Antes de 1519, la cultura prehispánica ya tenía su propia música, entonces pentáfona, basada “solamente en cinco sonidos que a su vez se dividía en tres géneros ?apuntan los editores de esta añorada muestra musical?: ritual (usada en ceremonias como bodas, nacimientos, sacrificios y funerales), guerrera (cantos y danzas que se interpretaban antes y después de las batallas) y recreativa (ejecutada en los bailes llamados mitotes y las fiestas públicas netoliztli). De tales épocas datan instrumentos de música rudimentarios como el teponaztli y el huehuetl (troncos huecos de percusión), tzicahuiztli (raspador hecho de hueso), ayacatchtli (sonajas) y el característico caracol marino o atecocoli, además de algunos tipos de flautas y ocarinas de carrizo, barro o hueso como tlapitzalli, chililihtli y huilacapiztli. Varios de estos instrumentos  tenían formas de animales e incluso humanas”.

En aquellos tiempos había una estrecha relación entre canto, danza y poesía, “de ahí que el término cuícatl era aplicado a estas manifestaciones. Era  tal el valor que a ello le daba la sociedad que miembros de la nobleza, y hasta el célebre rey Nezahualcóyotl, se dedicaban con orgullo y placer a escribir poemas y canciones. Al menos en Teotihuacan y Texcoco había escuelas especializadas llamadas cuicacalli (casas de canto) en las que se seleccionaba con gran rigor a los alumnos. Era tal el valor que daban los contemporáneos a esos menesteres que eran condenados a duras penas, e incluso a la muerte, a todos aquellos que daban un golpe en falso o desafinaban en algún instrumento durante las ceremonias más importantes”.
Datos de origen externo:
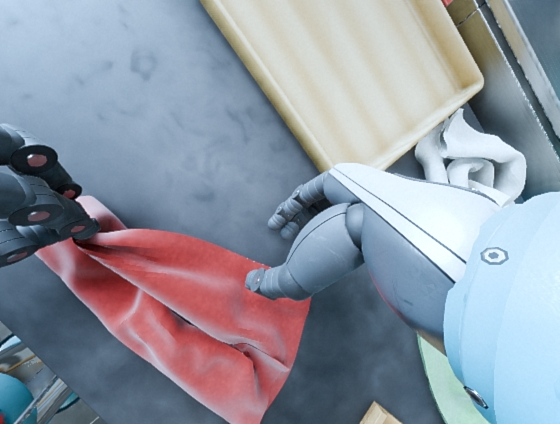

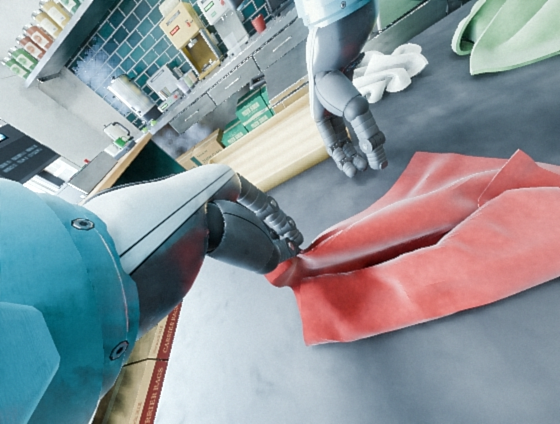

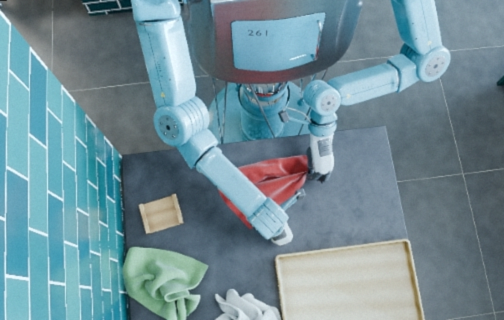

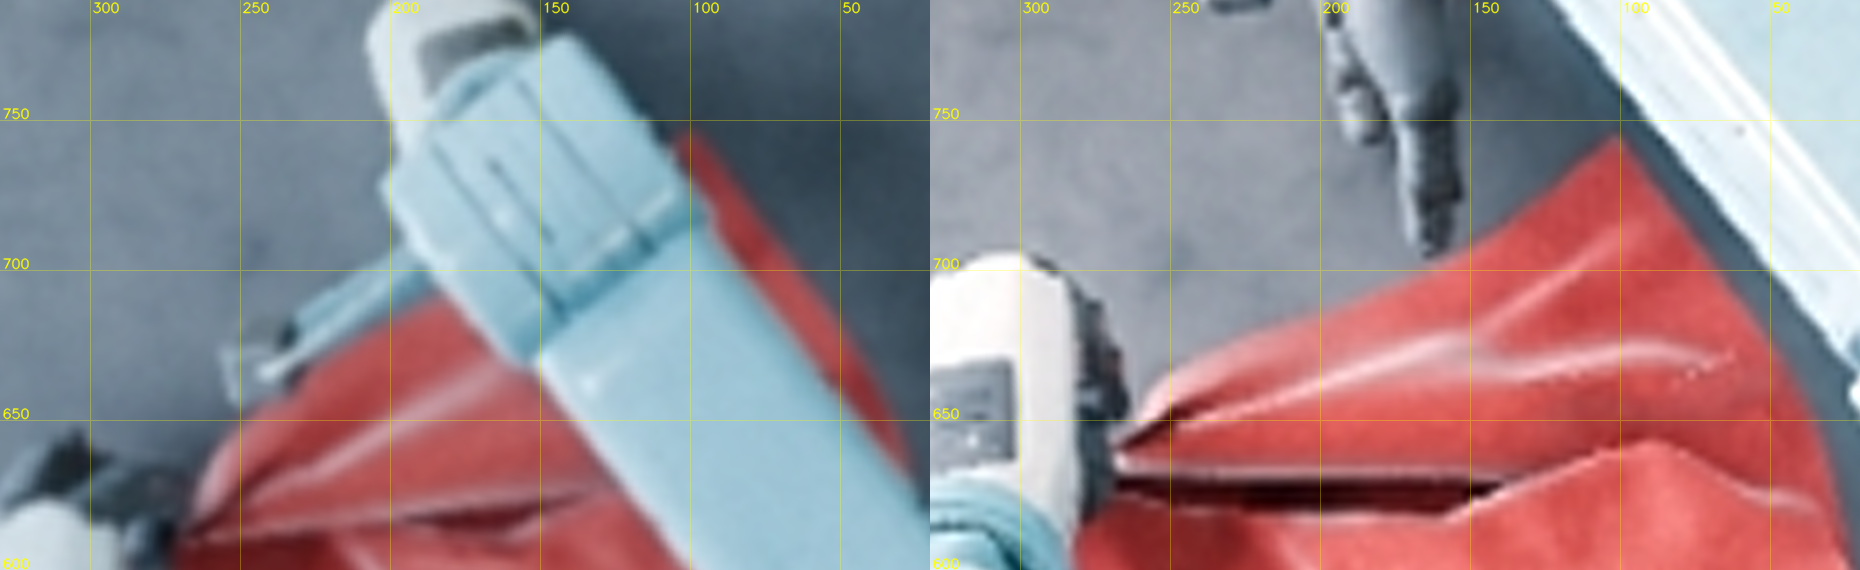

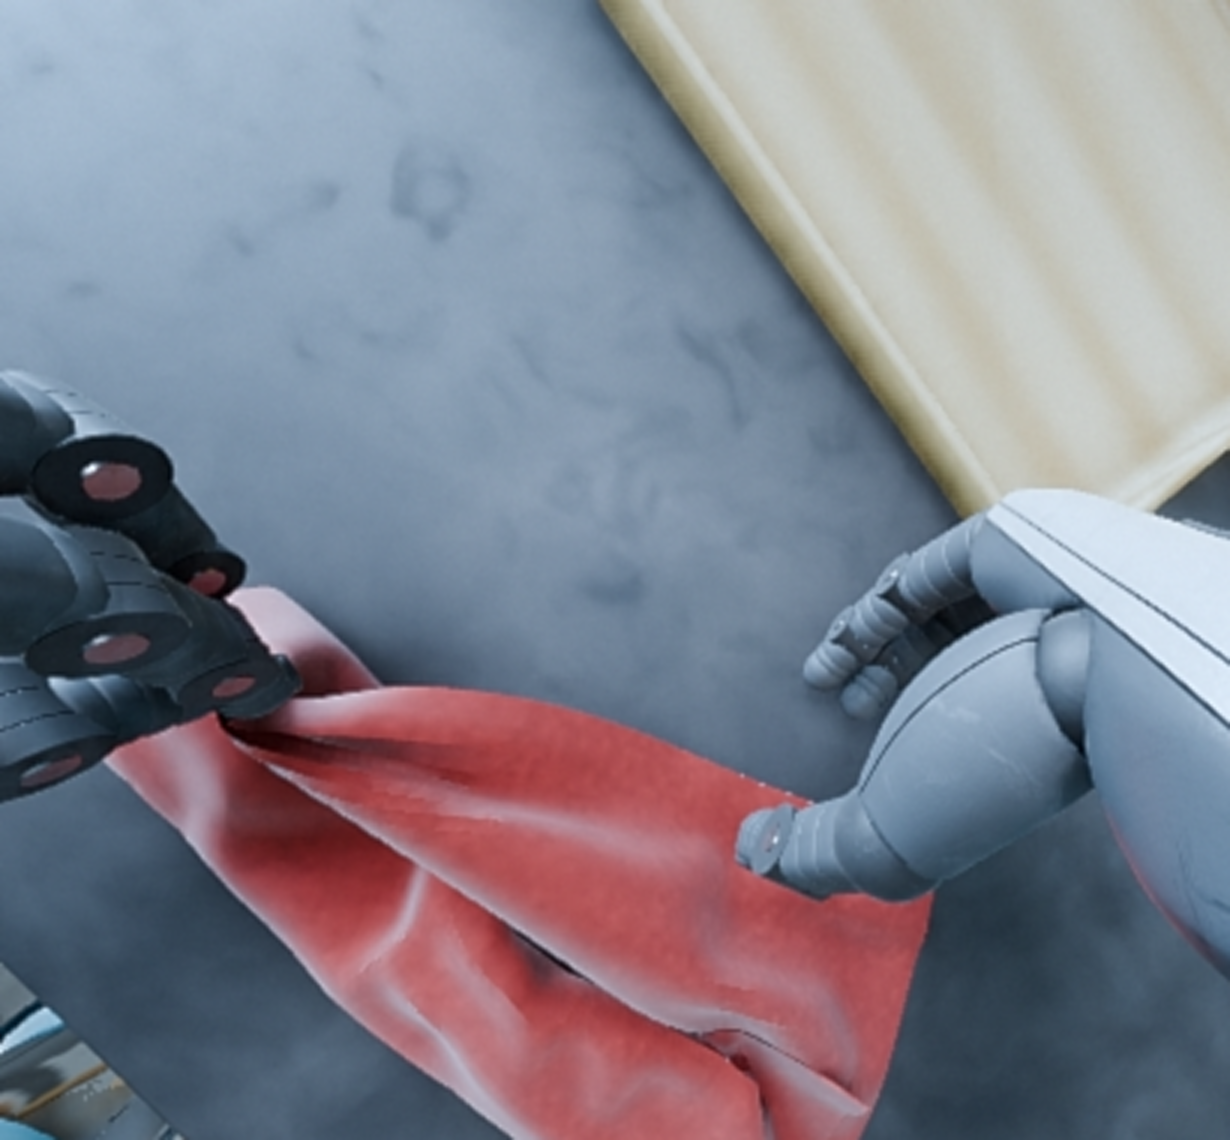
Ya en la Colonia, fray Pedro de Gante, “consciente de la habilidad musical de los indígenas y deseoso de iniciar las labores de la nueva aculturación, fundó en 1524 la primera escuela de música en Texcoco, para trasladarla en 1527 a la ciudad de México y establecerla de manera oficial en el naciente templo de San Francisco. Tenían lugar entonces cursos de canto llano, órgano y fabricación de instrumentos. Años después, el virrey don Antonio de Mendoza fundó la segunda escuela de música sacra en Santa Cruz de Tlaltelolco a fin de dar abasto a las necesidades de tantos conventos e iglesias que se iban edificando a lo largo de la Nueva España”.

A  partir de la consumación de la Independencia en 1821, “las llamadas sociedades filarmónicas fueron concretamente las patrocinadoras de la música del naciente México. Surgieron entonces las de José Mariano Elízaga en 1825; la de Cenobio Paniagua y Ángela Peralta, recordada como El Ruiseñor Mexicano, en 1828, además de la Mexicana en 1866. Se inició, asimismo, la promoción de la ópera y fundación, por parte del entonces presidente Benito Juárez, del Conservatorio Nacional de Música y Bellas Artes el 25 de octubre de 1867”.

 De ahí al salto en el siglo XX, la música, menos afrancesada e italianizante, halla en los corridos las huellas de las primeras identidades, si bien aún con influencias europeas, de lo mexicano. Según Manuel M. Ponce, en su labor de rescate de las “canciones del pueblo”, la música mexicana podía clasificarse en dos grandes ramas: la del Bajío, acompañada de arpa, violín y bajo, “la cual se caracterizaba por ser más pausada y triste (generalmente quejas hacia la desdeñosa mujer), y la del Norte, más alegre, rítmica e incluso picaresca”.

Esta colección discográfica presenta no sólo dichas dos características, sino ya una extensa gama que Carlos Carrasco, el editor musical de la Reader’s Digest, prefirió dividir en diez incisos:

 

      la raíz ranchera,

 

      el son jalisciense,

 

      la serenata,

 

      las  bandas sinaloenses,

 

      los huapangos,

 

      el son jarocho,

 

      las marimbas,

 

      la  trova yucateca,

 

      los corridos norteños y

 

los jarabes y cantos sureños, en un centenar de piezas con una cincuentena de autores, el último de los cuales, generacionalmente, es Guadalupe Trigo, ese vigoroso compositor yucateco que muriera en extraña forma, en 1982, rumbo a su domicilio en la carretera a Cuernavaca cuando era, Trigo, el opositor acérrimo del cacique de la Sociedad de Autores y Compositores de la Música (SACM), Carlos Gómez Barrera, enriquecido ilegítimamente con las canciones de sus sumisos colegas.